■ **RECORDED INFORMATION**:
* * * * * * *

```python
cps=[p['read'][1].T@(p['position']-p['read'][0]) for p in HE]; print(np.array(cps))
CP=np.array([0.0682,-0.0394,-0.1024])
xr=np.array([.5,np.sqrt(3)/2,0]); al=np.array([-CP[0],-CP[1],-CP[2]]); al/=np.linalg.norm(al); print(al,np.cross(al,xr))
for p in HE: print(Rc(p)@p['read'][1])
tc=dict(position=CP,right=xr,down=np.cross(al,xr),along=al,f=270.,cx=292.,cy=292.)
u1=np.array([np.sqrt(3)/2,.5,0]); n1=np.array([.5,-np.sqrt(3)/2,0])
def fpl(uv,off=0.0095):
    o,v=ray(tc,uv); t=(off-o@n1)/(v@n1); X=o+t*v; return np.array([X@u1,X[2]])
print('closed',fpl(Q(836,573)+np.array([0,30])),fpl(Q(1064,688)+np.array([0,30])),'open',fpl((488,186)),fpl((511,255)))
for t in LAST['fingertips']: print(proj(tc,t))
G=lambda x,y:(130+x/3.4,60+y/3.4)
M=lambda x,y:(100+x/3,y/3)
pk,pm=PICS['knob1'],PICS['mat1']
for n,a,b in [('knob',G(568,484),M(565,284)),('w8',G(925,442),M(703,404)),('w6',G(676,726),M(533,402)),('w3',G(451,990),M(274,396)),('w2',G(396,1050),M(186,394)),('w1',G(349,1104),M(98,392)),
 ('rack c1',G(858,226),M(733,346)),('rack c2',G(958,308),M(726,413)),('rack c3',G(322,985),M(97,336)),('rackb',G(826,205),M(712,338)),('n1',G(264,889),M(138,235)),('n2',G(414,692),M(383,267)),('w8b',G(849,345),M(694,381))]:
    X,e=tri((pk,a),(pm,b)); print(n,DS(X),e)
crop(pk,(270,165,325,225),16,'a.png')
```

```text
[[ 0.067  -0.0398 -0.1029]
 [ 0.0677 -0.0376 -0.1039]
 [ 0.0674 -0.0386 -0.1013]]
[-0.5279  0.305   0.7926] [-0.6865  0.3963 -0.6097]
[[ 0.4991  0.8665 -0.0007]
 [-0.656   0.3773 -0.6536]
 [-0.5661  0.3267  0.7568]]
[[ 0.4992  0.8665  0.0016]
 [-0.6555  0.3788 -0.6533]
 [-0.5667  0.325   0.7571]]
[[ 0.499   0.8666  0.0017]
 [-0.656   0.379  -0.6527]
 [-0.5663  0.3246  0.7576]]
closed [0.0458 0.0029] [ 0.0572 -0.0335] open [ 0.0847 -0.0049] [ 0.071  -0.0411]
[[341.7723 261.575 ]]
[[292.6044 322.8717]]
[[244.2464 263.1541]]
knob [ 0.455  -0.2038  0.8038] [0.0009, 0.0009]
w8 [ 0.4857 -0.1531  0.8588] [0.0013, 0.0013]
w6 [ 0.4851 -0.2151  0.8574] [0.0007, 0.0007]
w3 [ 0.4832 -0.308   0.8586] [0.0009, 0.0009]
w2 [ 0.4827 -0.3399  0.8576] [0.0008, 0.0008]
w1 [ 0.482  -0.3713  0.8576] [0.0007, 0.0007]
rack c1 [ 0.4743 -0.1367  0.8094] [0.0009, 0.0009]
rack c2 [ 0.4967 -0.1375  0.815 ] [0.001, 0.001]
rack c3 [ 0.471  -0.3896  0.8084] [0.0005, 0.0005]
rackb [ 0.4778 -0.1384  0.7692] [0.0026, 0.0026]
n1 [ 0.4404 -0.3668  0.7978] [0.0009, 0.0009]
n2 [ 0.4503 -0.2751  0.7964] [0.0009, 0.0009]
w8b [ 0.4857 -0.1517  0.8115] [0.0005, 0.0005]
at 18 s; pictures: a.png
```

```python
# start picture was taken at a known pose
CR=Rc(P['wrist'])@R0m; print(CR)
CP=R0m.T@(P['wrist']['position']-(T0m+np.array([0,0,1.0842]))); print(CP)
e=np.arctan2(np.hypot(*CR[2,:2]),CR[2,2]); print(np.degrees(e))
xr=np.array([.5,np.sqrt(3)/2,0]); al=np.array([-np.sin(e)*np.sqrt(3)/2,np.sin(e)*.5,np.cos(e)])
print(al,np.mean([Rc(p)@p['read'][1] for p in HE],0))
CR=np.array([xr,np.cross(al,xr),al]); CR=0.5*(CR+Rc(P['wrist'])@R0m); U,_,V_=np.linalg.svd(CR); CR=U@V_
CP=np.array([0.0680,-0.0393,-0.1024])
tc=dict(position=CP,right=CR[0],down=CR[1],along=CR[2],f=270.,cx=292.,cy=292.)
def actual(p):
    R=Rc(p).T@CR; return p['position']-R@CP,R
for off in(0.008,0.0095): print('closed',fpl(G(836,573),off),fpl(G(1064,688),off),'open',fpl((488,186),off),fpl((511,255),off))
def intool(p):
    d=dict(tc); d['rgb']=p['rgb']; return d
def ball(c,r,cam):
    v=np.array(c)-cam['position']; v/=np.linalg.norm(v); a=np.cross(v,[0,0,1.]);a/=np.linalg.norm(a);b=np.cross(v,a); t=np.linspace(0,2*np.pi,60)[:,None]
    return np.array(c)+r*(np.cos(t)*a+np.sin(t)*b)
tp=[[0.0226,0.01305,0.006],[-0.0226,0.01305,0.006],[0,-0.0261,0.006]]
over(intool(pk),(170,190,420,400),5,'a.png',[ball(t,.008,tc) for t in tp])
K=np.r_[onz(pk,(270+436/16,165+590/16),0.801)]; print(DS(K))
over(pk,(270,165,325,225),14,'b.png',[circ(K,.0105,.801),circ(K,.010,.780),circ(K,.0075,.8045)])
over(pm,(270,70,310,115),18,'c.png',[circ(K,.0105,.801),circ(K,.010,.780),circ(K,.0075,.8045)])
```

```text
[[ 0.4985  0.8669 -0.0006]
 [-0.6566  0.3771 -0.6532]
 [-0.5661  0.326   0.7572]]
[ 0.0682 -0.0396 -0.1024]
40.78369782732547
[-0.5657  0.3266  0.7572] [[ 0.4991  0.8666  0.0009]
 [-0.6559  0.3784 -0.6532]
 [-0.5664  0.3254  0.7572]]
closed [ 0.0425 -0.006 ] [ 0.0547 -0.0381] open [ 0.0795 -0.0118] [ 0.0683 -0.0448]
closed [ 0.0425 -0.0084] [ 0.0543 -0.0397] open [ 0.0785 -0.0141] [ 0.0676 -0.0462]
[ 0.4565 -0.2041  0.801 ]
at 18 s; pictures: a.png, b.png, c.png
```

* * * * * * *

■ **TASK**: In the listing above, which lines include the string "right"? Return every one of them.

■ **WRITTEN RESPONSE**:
tc=dict(position=CP,right=xr,down=np.cross(al,xr),along=al,f=270.,cx=292.,cy=292.)
tc=dict(position=CP,right=CR[0],down=CR[1],along=CR[2],f=270.,cx=292.,cy=292.)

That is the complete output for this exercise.